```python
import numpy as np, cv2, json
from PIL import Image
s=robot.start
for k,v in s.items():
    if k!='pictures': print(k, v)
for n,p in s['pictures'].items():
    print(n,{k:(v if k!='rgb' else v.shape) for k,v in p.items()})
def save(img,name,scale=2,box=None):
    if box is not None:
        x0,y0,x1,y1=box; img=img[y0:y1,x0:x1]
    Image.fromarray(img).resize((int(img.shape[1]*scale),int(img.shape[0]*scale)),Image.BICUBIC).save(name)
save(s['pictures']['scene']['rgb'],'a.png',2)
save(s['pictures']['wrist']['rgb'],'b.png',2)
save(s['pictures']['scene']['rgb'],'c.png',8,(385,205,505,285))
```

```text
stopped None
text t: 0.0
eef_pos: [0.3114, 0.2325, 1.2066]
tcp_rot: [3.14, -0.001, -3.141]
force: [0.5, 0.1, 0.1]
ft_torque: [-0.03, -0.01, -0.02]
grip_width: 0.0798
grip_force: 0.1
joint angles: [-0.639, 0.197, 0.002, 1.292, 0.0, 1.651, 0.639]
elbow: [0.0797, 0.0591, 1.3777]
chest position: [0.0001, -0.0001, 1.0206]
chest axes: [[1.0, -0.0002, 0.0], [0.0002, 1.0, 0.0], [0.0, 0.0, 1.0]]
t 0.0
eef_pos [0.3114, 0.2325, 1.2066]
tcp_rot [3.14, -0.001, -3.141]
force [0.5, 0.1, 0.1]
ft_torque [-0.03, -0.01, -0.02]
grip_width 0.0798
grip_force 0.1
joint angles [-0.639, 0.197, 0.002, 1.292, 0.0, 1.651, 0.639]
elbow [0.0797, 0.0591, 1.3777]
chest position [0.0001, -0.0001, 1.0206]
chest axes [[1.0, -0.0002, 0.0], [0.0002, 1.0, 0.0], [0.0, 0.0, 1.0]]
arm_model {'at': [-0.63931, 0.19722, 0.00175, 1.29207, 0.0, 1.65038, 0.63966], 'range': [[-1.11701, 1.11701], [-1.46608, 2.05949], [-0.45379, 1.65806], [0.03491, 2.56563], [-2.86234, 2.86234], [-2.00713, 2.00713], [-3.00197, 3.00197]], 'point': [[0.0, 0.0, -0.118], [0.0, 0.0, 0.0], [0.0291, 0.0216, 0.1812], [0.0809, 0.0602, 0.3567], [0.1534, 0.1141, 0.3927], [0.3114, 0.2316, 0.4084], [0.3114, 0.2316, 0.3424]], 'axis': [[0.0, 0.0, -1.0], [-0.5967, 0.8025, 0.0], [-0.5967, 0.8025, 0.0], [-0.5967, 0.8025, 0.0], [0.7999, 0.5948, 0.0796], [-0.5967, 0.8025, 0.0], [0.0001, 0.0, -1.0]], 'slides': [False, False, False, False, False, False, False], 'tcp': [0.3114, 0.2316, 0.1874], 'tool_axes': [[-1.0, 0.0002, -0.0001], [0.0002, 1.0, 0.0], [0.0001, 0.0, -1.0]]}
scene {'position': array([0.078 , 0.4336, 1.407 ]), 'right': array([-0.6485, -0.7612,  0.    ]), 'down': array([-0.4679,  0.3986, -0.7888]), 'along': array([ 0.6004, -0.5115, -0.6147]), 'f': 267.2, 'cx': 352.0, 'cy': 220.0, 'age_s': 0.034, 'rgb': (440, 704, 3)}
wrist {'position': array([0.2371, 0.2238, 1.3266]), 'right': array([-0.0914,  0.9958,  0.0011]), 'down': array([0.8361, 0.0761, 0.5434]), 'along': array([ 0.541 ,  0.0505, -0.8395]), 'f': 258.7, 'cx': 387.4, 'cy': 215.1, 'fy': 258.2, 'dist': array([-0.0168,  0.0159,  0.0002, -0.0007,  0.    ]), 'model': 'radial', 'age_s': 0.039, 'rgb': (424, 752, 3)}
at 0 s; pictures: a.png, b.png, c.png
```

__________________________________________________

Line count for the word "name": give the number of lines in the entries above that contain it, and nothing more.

2